Die Zeiten ändern sich und in jüngster Vergangenheit sind nicht nur die Möglichkeiten gestiegen, mussten die Gerichte sich mit der Zulässigkeit privater Wettanbieter beschäftigen und zuletzt auch sich mit der Frage auseinandersetzen, wie die Regeln für den Internetvertrieb zu bewerten sind.
Jetzt musste sich der Kartellsenat des Bundesgerichtshof mit dem vom Bundeskartellamt gegenüber den Lottogesellschaften der Bundesländer ausgesprochenen Verbot beschäftigen, dass diese bei einer Ausdehnung ihres Internetvertriebs Erlaubnisvorbehalte zu beachten haben, die in anderen Bundesländern bestehen. Der Senat hat jetzt entschieden, dass dieses Verbot jetzt nicht für sofort vollziehbar erklärt werden darf.
Im Klartext bedeutet dies , dass dieses vom Bundeskartellamt ausgesprochene Verbot bis zu einer rechtskräftigen Entscheidung über die gegen die Verfügung eingelegte Beschwerde nicht durchgesetzt werden darf.

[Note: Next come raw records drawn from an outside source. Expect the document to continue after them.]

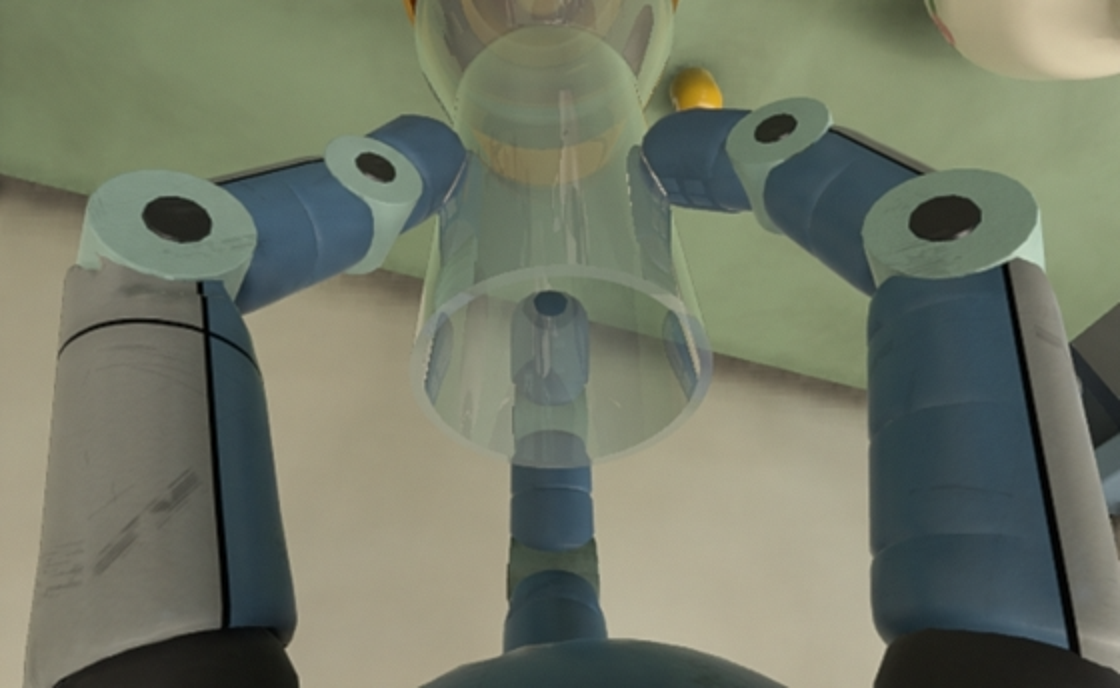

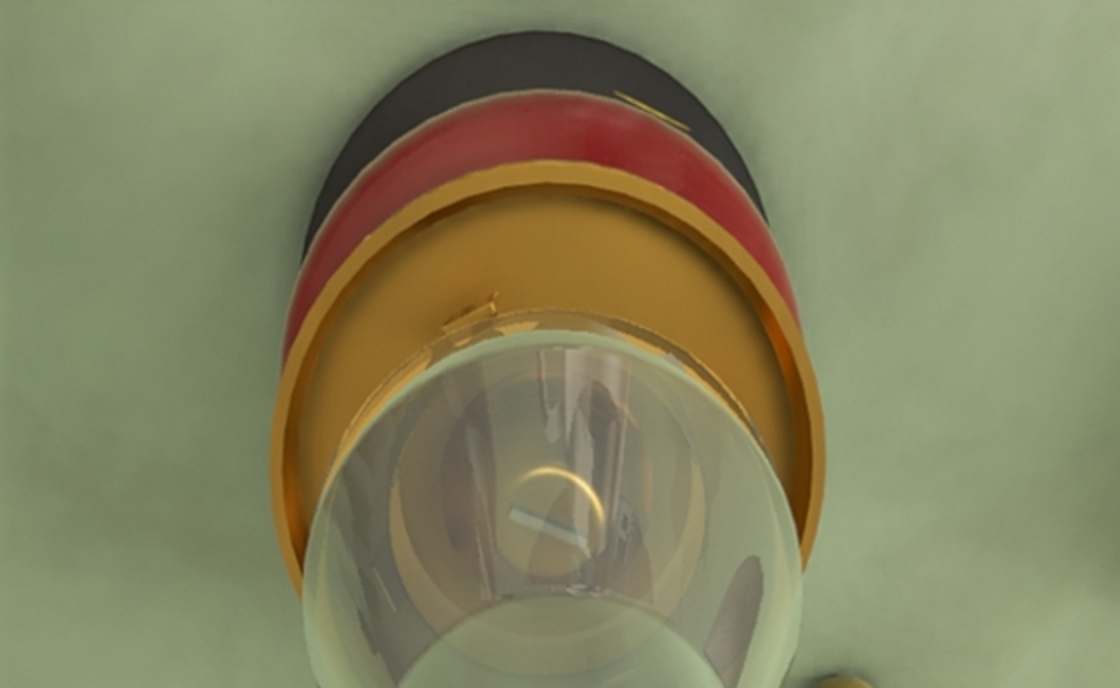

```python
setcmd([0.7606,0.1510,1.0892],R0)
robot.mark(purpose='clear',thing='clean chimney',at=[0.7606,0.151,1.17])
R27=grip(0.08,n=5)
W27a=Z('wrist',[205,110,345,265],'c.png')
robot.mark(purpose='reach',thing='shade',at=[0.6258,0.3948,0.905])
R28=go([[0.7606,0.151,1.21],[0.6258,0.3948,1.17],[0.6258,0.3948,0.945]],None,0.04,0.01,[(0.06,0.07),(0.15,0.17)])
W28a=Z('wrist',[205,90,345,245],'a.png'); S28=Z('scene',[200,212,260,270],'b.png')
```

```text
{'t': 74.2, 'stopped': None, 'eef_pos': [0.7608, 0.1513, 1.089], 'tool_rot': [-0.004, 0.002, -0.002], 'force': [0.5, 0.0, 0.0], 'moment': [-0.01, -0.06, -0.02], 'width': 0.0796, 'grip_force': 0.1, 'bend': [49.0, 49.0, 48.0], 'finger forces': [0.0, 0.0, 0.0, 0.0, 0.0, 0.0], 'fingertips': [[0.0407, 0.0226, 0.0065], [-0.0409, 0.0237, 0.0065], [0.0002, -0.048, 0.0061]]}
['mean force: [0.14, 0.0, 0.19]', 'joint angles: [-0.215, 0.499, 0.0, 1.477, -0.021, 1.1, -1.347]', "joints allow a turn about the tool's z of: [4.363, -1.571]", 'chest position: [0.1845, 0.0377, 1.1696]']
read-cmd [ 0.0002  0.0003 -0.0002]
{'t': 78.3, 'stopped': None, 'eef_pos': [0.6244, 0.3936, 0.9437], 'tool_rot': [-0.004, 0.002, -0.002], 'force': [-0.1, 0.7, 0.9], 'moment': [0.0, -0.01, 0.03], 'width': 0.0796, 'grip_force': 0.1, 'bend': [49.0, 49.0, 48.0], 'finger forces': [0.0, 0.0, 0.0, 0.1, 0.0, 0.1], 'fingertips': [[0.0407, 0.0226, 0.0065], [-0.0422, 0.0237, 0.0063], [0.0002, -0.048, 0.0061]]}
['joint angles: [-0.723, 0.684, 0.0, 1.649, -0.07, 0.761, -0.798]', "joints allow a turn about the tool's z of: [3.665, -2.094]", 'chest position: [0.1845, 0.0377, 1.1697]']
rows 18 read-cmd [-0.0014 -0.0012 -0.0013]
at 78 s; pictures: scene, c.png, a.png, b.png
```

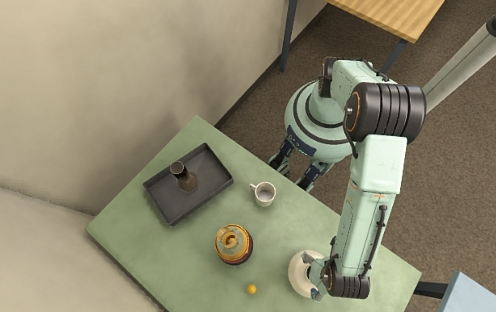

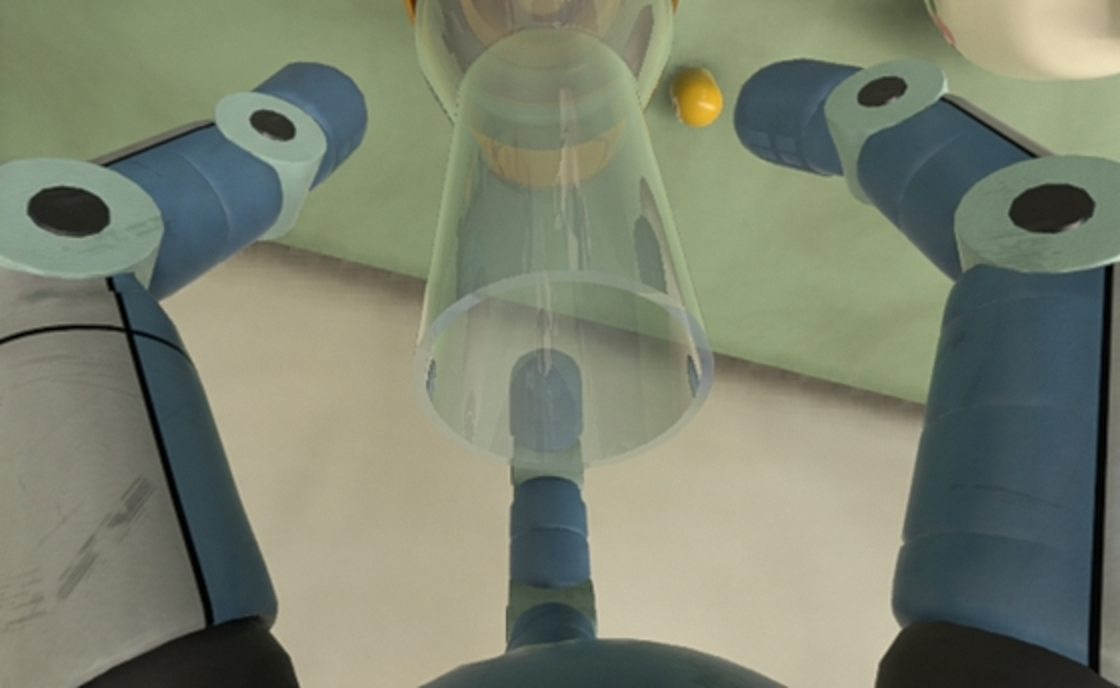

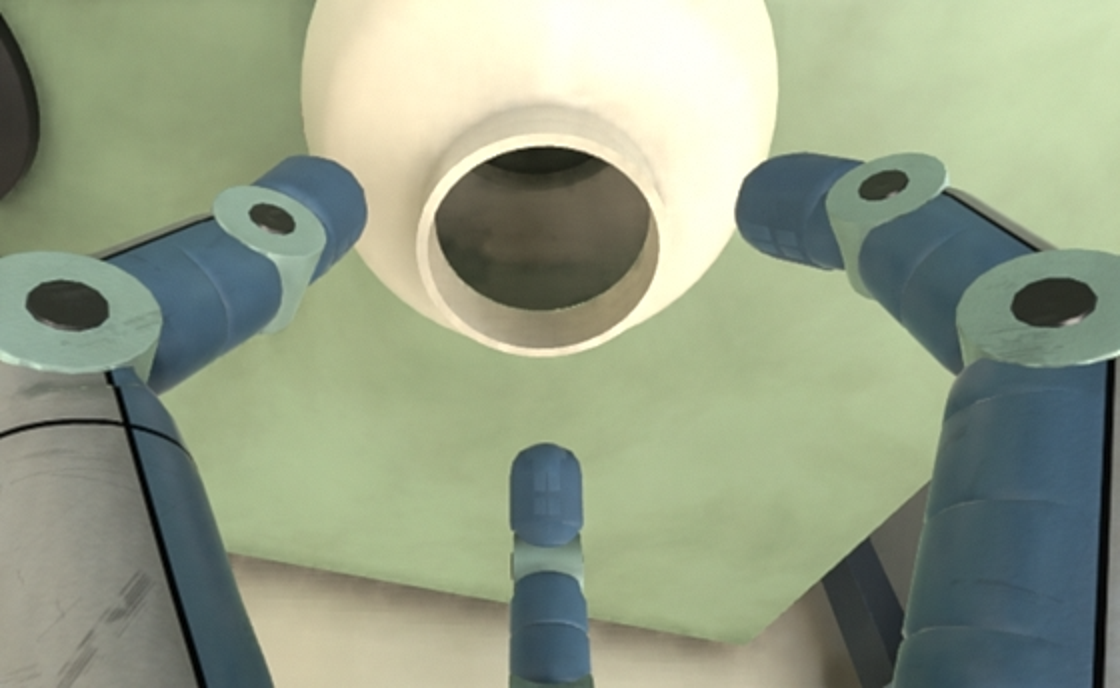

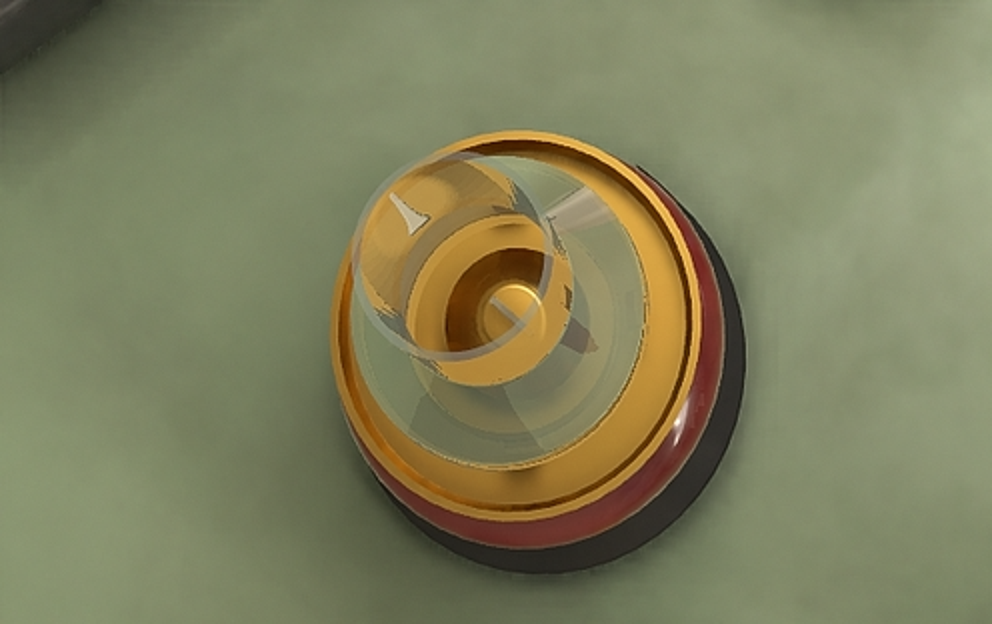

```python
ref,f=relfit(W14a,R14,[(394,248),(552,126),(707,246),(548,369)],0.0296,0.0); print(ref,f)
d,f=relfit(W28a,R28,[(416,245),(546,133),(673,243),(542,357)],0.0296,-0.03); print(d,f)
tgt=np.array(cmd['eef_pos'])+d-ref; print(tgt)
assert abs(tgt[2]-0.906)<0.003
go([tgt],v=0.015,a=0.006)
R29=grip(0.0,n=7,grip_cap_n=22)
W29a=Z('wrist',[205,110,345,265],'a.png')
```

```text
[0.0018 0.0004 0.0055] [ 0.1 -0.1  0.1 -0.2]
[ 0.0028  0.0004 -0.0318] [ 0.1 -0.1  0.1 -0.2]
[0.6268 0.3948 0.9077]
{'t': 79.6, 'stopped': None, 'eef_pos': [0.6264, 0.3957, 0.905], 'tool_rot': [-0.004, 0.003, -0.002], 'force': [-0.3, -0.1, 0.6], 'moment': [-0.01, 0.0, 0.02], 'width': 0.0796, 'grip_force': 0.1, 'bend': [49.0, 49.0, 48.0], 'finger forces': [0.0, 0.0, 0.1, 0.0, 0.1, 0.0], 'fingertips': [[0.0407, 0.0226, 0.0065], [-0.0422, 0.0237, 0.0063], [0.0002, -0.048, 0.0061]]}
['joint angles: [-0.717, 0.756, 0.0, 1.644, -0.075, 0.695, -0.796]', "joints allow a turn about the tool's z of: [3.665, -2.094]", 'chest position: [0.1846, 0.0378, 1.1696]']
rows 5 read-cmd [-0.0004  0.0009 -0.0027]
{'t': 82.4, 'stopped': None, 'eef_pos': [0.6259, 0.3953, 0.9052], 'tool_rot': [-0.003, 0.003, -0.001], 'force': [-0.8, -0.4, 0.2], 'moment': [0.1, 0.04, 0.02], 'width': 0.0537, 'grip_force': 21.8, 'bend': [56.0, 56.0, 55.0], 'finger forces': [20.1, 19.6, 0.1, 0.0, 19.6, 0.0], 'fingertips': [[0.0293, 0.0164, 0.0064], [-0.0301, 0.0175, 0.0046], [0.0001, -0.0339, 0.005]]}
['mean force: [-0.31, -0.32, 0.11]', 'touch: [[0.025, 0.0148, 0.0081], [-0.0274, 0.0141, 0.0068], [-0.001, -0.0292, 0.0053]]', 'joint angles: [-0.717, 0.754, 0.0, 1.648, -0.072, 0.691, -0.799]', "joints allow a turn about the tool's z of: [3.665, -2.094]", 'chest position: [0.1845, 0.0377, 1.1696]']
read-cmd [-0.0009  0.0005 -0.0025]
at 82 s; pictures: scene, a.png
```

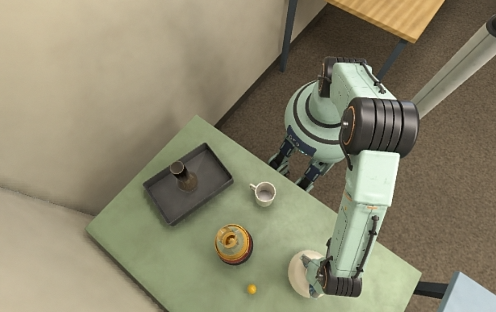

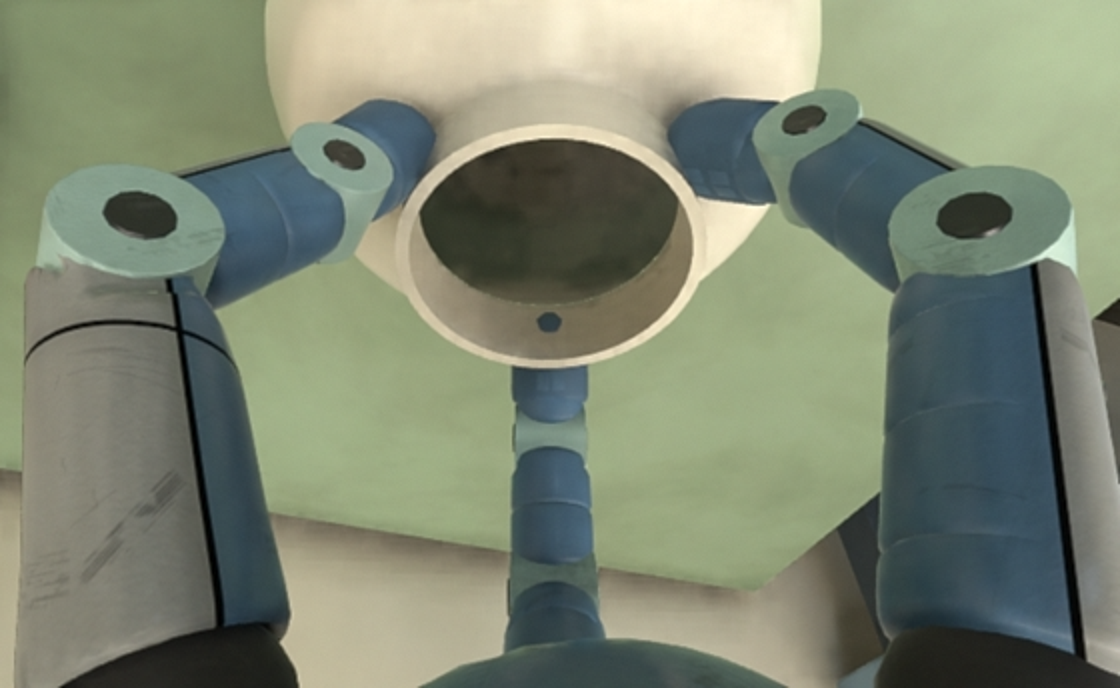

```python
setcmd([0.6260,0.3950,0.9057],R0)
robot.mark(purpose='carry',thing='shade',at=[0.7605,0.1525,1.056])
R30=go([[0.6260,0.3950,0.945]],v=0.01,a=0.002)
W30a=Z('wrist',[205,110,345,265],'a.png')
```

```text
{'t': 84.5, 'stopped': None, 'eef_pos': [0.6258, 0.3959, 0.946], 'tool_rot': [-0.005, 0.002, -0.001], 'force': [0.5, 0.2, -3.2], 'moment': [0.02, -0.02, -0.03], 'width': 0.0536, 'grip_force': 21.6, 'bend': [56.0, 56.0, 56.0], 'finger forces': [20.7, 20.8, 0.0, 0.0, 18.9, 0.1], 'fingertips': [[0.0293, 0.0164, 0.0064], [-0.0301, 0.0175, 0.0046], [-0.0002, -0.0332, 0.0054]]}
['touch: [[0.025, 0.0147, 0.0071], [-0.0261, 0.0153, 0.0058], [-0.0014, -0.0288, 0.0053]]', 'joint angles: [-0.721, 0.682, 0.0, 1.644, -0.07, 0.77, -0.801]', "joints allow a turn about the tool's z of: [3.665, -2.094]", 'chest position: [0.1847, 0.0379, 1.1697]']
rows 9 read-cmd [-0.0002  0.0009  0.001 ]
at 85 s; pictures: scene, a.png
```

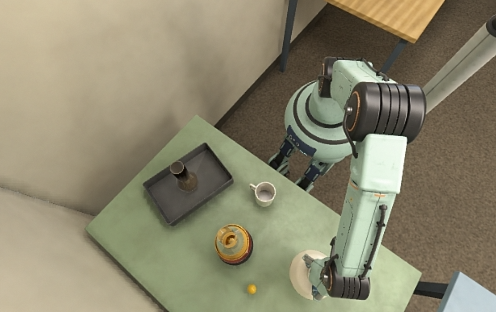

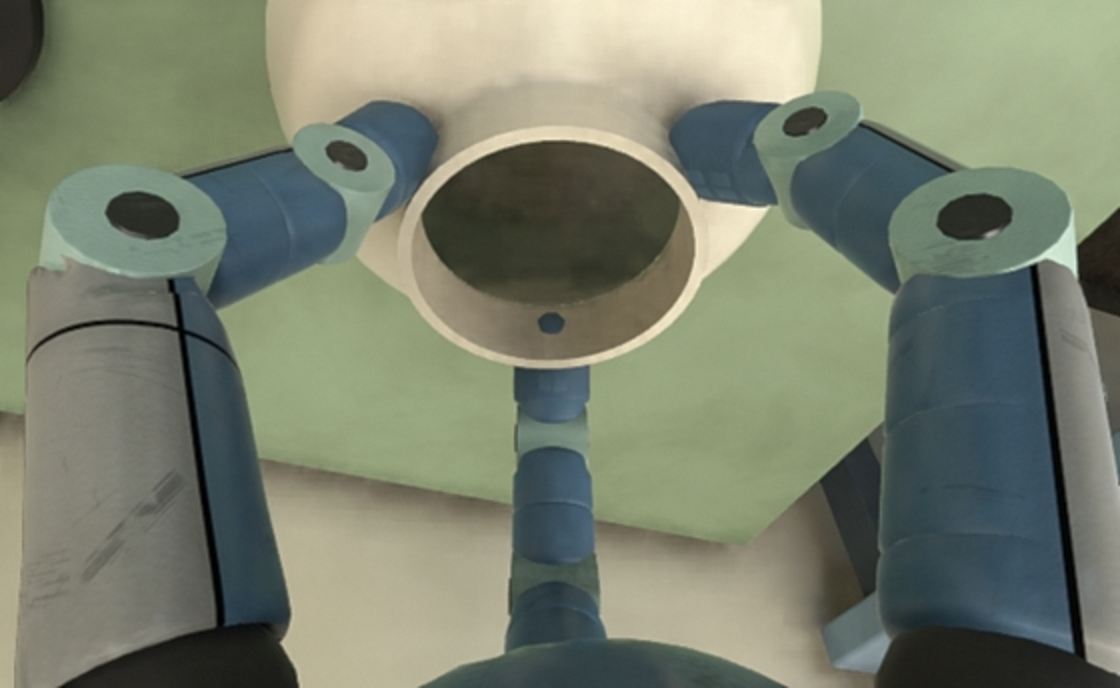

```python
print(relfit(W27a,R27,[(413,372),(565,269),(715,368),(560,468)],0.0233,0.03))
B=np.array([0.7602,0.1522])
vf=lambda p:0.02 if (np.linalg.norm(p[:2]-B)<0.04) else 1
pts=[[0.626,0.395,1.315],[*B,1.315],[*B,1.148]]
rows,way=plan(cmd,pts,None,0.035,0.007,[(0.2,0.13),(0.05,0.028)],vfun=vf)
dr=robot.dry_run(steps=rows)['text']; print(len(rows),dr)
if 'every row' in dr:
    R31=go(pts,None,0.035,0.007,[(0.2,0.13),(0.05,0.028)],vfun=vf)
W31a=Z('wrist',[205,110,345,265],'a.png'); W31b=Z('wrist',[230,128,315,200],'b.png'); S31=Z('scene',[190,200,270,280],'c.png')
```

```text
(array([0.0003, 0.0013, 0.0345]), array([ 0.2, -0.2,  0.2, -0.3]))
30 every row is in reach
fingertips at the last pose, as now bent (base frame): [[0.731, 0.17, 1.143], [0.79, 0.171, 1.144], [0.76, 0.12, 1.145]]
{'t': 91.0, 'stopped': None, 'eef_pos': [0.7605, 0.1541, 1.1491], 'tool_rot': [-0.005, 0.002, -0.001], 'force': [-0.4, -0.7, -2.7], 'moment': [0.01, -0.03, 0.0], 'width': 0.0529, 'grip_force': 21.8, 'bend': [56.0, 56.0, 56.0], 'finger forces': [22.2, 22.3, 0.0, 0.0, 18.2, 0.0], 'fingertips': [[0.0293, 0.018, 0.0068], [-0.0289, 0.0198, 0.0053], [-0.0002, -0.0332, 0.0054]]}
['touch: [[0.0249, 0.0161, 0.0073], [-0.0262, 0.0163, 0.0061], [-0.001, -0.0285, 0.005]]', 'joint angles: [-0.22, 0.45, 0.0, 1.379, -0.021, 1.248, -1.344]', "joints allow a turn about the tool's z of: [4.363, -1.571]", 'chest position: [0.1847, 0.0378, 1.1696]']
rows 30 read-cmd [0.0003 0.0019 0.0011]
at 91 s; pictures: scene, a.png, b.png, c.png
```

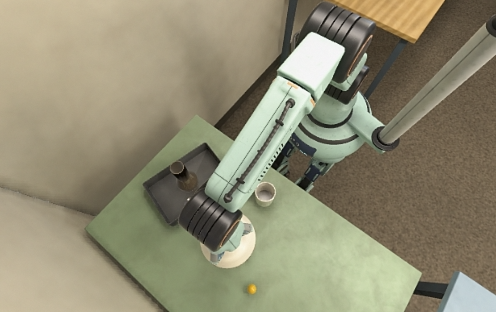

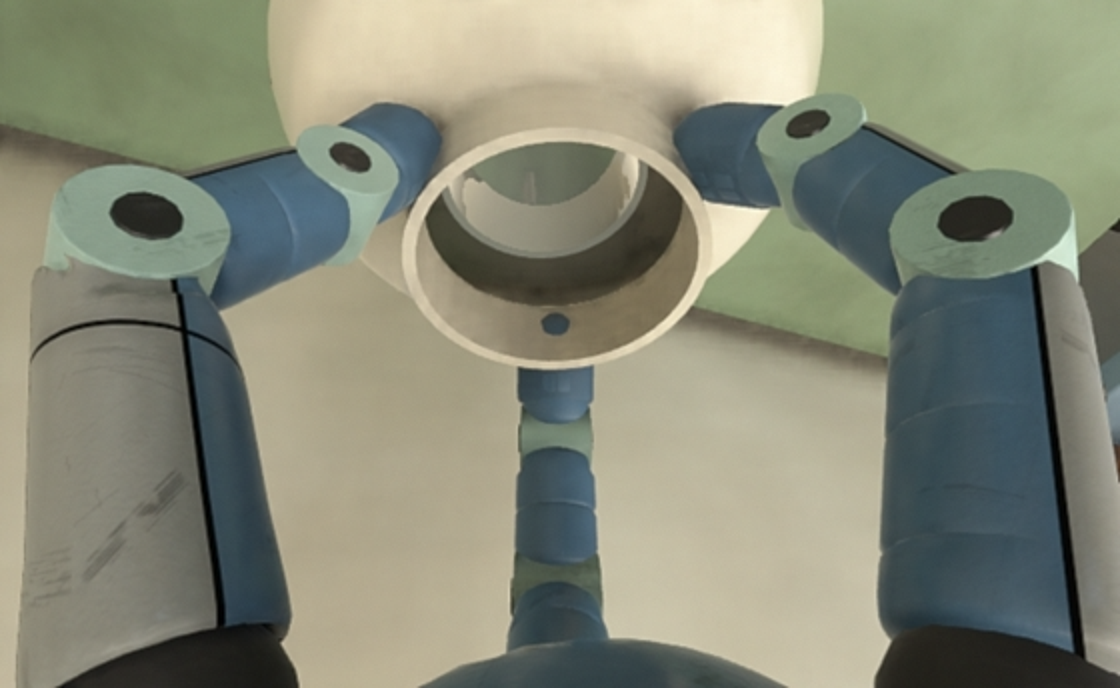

Landesrechtlicher Erlaubnisvorbehalt für Internetvertrieb staatlicher Lottogesellschaften hat der Senat aber vorläufig bestätigt
Der Hintergrund ist darin zu sehen, dass die einzelnen Lottogesellschaften der Bundesländer auf der Grundlage eines so genannten Blockvertrags zusammenarbeiten. Hieraus ist auch der Begriff des Deutschen Lottoblocks abgeleitet. Der Beginn der Geschichte war im Jahre 1948, der Totoblock erblickte das Licht der Welt. Die Idee, die dahinter steckte war einfach: Weil es nach dem Krieg an allem fehlte, bedurfte es der Schaffung einer Geldquelle für die Sportförderung. Die Toto-Wette trug so wesentlich über ihre Ausschüttungen zur Förderung des Sports nach dem zweiten Weltkrieg bei. Anfang der 1950er Jahre bildeten sich zunächst zwei Blöcke – der Nord-Süd-Block mit den Gesellschaften der Länder Berlin, Bremen, Hamburg, Schleswig-Holstein, Niedersachsen und Bayern und der Süd-West-Block mit den Gesellschaften aus den Ländern Nordrhein-Westfalen, Hessen, Baden-Württemberg und Rheinland-Pfalz. Am 11. November 1956 vereinigten sich diese Beiden zum Deutschen Totoblock zusammenfügten.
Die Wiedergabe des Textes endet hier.